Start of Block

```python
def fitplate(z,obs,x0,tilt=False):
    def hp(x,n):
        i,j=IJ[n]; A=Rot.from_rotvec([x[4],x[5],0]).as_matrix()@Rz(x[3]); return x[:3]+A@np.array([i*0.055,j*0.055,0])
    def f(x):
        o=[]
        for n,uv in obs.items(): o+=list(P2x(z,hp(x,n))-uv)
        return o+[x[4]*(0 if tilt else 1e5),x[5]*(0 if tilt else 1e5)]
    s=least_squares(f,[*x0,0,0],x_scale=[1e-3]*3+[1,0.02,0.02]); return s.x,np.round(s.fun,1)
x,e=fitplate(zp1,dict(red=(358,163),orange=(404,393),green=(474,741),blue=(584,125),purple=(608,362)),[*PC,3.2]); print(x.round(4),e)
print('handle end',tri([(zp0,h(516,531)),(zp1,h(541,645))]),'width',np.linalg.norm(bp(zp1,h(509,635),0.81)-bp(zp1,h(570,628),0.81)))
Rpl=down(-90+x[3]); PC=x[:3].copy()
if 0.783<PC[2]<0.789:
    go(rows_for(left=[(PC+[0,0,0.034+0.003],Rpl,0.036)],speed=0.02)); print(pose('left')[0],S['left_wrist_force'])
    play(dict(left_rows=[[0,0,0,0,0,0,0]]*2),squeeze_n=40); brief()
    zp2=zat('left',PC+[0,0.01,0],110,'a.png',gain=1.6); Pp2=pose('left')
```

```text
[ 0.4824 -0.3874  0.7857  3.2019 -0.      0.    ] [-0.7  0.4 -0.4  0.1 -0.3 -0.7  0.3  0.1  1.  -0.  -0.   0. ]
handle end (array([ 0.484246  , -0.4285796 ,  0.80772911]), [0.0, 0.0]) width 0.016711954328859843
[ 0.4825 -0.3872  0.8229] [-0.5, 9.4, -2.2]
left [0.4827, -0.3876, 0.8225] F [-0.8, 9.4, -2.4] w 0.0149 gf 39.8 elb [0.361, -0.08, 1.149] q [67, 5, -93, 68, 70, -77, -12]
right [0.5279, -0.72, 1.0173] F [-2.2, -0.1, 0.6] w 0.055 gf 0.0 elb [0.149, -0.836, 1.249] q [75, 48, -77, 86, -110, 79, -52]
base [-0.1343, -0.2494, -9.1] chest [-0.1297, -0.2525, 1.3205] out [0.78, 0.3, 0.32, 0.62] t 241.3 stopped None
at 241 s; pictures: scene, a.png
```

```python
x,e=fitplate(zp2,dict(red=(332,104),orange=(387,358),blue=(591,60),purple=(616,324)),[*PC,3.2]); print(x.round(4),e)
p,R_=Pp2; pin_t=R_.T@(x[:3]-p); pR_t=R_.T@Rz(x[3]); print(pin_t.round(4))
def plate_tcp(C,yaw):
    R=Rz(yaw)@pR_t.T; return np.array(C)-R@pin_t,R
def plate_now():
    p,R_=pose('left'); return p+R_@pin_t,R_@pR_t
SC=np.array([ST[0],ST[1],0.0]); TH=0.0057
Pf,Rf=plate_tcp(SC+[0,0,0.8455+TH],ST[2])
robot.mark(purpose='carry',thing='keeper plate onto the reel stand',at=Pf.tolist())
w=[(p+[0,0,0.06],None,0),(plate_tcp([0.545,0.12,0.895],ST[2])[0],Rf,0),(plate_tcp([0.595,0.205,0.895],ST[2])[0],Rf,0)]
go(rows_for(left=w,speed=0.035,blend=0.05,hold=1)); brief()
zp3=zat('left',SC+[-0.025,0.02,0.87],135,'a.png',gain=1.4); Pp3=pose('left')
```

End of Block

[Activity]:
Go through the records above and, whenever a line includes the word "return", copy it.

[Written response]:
        i,j=IJ[n]; A=Rot.from_rotvec([x[4],x[5],0]).as_matrix()@Rz(x[3]); return x[:3]+A@np.array([i*0.055,j*0.055,0])
        return o+[x[4]*(0 if tilt else 1e5),x[5]*(0 if tilt else 1e5)]
    s=least_squares(f,[*x0,0,0],x_scale=[1e-3]*3+[1,0.02,0.02]); return s.x,np.round(s.fun,1)
    R=Rz(yaw)@pR_t.T; return np.array(C)-R@pin_t,R
    p,R_=pose('left'); return p+R_@pin_t,R_@pR_t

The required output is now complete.